= January 1883 East Sydney colonial by-election =

By-election in New South Wales, Australia

A by-election was held for the New South Wales Legislative Assembly electorate of East Sydney on 11 January 1883 because George Reid was appointed Minister of Public Instruction in the Stuart ministry. Such ministerial by-elections were usually uncontested and six ministers were re-elected unopposed. On this occasion a poll was required in East Sydney and Newtown (Henry Copeland). Copeland was defeated but regained a seat in parliament at the second by-election for East Sydney held on 23 January 1883. The six other ministers, Alexander Stuart (Illawarra), George Dibbs (St Leonards), Henry Cohen (West Maitland), James Farnell (New England), Francis Wright (Redfern) and Joseph Abbott (Gunnedah), were re-elected unopposed.

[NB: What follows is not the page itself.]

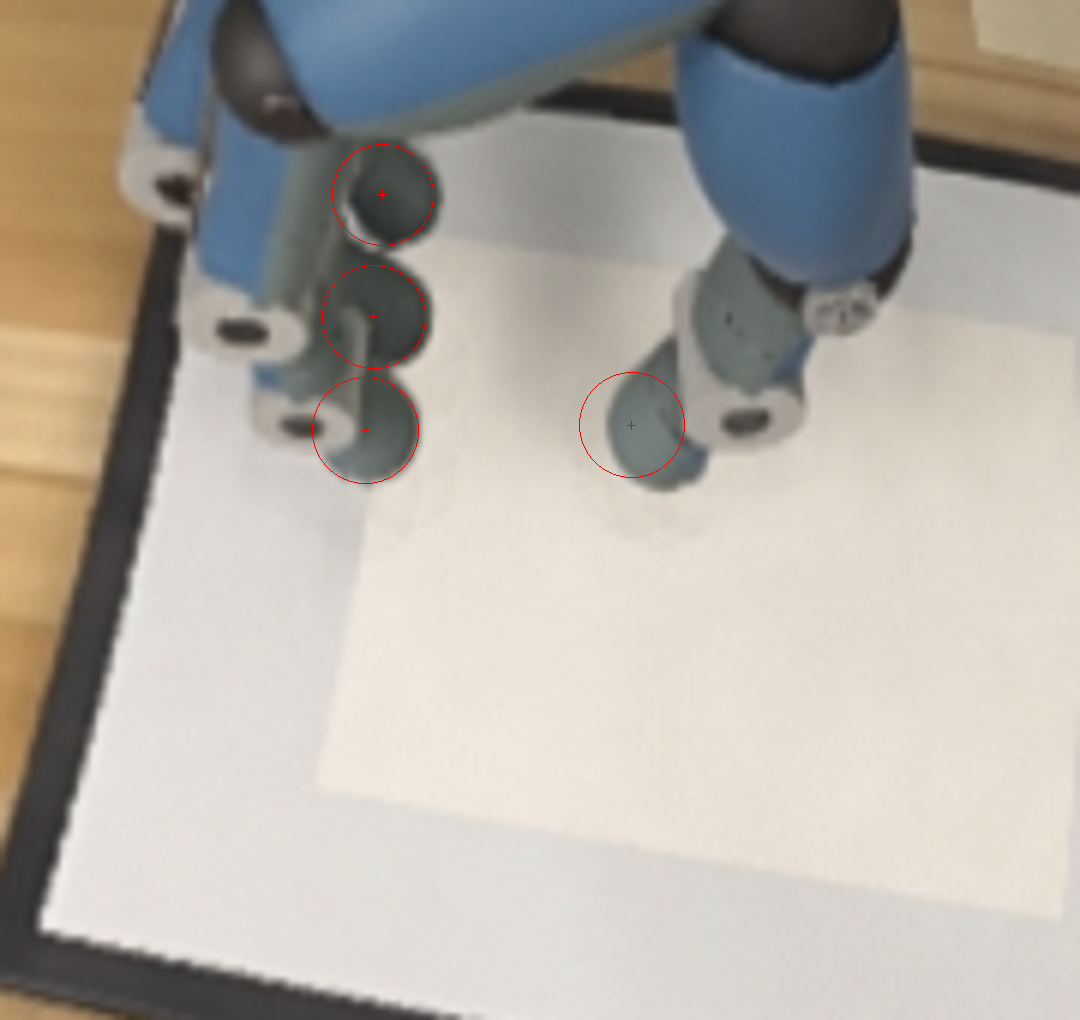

Albert Elkington had been the mayor of Balmain from February 1881 until February 1882.

==Dates==

| Date | Event |
|---|---|
| 5 January 1883 | Stuart ministry appointed. |
| 6 January 1883 | Writ of election issued by the Speaker of the Legislative Assembly. |
| 10 January 1883 | Nominations |
| 11 January 1883 | Polling day |
| 16 January 1883 | Return of writ |

==Result==

1883 East Sydney by-election Thursday 11 January
| Candidate |  | Votes | % |
|---|---|---|---|
| George Reid (re-elected) |  | 2,258 | 74.7 |
| Albert Elkington |  | 729 | 25.3 |
| Total formal votes |  | 2,887 | 99.2 |
| Informal votes |  | 24 | 0.8 |
| Turnout |  | 2,911 | 36.2 |

George Reid was appointed Minister of Public Instruction in the Stuart ministry.

==Aftermath==
The following year the Committee of Elections and Qualifications held that an error in the drafting of the constitution meant that Reid could not be validly appointed Minister of Public Instruction, and declared his seat vacant. Reid was defeated in the resulting by-election in February 1884.